What is your plan to communicate to her your done-ness?
Well, I delivered a similar message to my W. I basically laid it on the line that as much respect that I have for her I wouldn't cross any lines which she has done. I can't work on this marriage knowing that she is not willing. I've reached by boiling point and now i'm acting out of anger. I don't get angry in front of her but my anger is making this easier to deal with.
I'm going to let nature takes it course. I'm hoping that what i've read about EA is that once the OM and her don't have myself in the equation it will come to a sreeeching hault. If not I'll have to be ok with her having this relationship. Either way, I can't keep putting myself through this roller coster ride.
M: 36 W: 29 S: 2.5 EA: 2/2010 OM1 D Bomb: 3/2010 PA: 6/2010 OM2 W moved out 8/2010 Loc: DE, USA
My W keeps asking me if I have any info on me buying her out of the home or if we are going to sell. I'm still waiting to hear from the mortgage folks. She made it crystal clear that she hates the spare bedroom, it's not comfortable. She said she would rather stay at friends instead of sleeping in there.

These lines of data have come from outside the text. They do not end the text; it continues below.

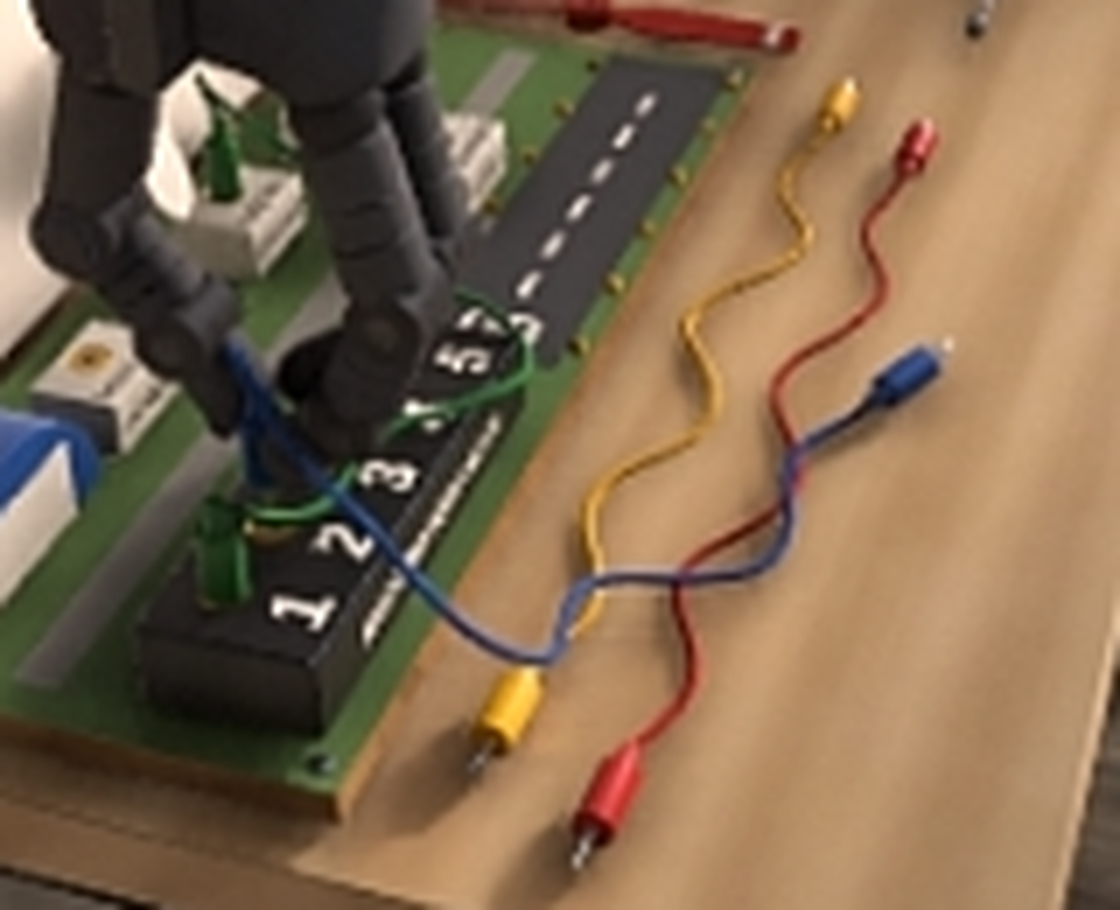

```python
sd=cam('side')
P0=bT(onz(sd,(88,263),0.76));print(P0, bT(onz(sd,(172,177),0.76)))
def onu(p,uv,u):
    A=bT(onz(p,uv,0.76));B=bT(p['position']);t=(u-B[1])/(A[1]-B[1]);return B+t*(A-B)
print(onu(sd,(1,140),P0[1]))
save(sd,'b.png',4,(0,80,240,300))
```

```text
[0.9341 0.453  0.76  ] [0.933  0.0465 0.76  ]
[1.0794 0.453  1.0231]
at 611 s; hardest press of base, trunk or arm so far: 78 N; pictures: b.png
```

Not much of a reply from me, just asked that she be here before I leave for work to watch our son. We have a family day planned this weekend with our son. It will be pretty awkward but I will put a smile on during the day. She also asked me if next week we could take him to a movie. Not sure what her motives are but I'll play along for our sons sake.
M: 36 W: 29 S: 2.5 EA: 2/2010 OM1 D Bomb: 3/2010 PA: 6/2010 OM2 W moved out 8/2010 Loc: DE, USA
I'm having a bad night tonight. I got home and my W went to work. I'm here with my son and he was carrying around a wedding pic of us. It nearly put me into tears just watching him walk around with it.
I guess this is normal to feel this way, I've been waiting for myself to go through the ups/downs. It's a crap shoot if my W is going out tonight or if she'll even come home. I've really tried to detach myself from her. We cross paths as we come and go from work. I talk to her a couple times a day while I'm at work, mostly to talk to my son.
I'm hoping my spirits will pick up. I hate feeling down like this.
M: 36 W: 29 S: 2.5 EA: 2/2010 OM1 D Bomb: 3/2010 PA: 6/2010 OM2 W moved out 8/2010 Loc: DE, USA
I'm having a bad night tonight. I got home and my W went to work. I'm here with my son and he was carrying around a wedding pic of us. It nearly put me into tears just watching him walk around with it.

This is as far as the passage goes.